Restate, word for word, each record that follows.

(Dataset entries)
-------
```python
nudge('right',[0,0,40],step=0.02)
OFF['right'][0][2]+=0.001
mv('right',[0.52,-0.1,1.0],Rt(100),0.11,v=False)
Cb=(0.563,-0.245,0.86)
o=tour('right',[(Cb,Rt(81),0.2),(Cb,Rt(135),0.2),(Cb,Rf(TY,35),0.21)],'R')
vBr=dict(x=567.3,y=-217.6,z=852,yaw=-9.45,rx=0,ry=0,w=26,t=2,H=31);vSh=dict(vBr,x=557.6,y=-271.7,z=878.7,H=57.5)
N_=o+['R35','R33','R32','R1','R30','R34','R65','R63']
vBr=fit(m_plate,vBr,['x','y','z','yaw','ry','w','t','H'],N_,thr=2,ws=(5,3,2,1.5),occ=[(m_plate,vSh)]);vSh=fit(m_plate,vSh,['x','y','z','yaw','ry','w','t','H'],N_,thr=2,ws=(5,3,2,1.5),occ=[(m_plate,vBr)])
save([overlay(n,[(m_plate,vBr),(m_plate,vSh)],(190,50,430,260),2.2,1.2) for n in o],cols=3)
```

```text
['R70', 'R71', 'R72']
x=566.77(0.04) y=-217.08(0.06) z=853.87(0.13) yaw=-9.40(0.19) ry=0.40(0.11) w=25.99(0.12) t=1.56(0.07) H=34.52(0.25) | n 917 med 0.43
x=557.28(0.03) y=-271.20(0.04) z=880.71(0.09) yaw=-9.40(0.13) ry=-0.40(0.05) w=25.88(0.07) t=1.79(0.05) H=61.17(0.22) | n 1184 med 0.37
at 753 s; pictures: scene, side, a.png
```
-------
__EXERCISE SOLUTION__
```python
nudge('right',[0,0,40],step=0.02)
OFF['right'][0][2]+=0.001
mv('right',[0.52,-0.1,1.0],Rt(100),0.11,v=False)
Cb=(0.563,-0.245,0.86)
o=tour('right',[(Cb,Rt(81),0.2),(Cb,Rt(135),0.2),(Cb,Rf(TY,35),0.21)],'R')
vBr=dict(x=567.3,y=-217.6,z=852,yaw=-9.45,rx=0,ry=0,w=26,t=2,H=31);vSh=dict(vBr,x=557.6,y=-271.7,z=878.7,H=57.5)
N_=o+['R35','R33','R32','R1','R30','R34','R65','R63']
vBr=fit(m_plate,vBr,['x','y','z','yaw','ry','w','t','H'],N_,thr=2,ws=(5,3,2,1.5),occ=[(m_plate,vSh)]);vSh=fit(m_plate,vSh,['x','y','z','yaw','ry','w','t','H'],N_,thr=2,ws=(5,3,2,1.5),occ=[(m_plate,vBr)])
save([overlay(n,[(m_plate,vBr),(m_plate,vSh)],(190,50,430,260),2.2,1.2) for n in o],cols=3)
```

```text
['R70', 'R71', 'R72']
x=566.77(0.04) y=-217.08(0.06) z=853.87(0.13) yaw=-9.40(0.19) ry=0.40(0.11) w=25.99(0.12) t=1.56(0.07) H=34.52(0.25) | n 917 med 0.43
x=557.28(0.03) y=-271.20(0.04) z=880.71(0.09) yaw=-9.40(0.13) ry=-0.40(0.05) w=25.88(0.07) t=1.79(0.05) H=61.17(0.22) | n 1184 med 0.37
at 753 s; pictures: scene, side, a.png
```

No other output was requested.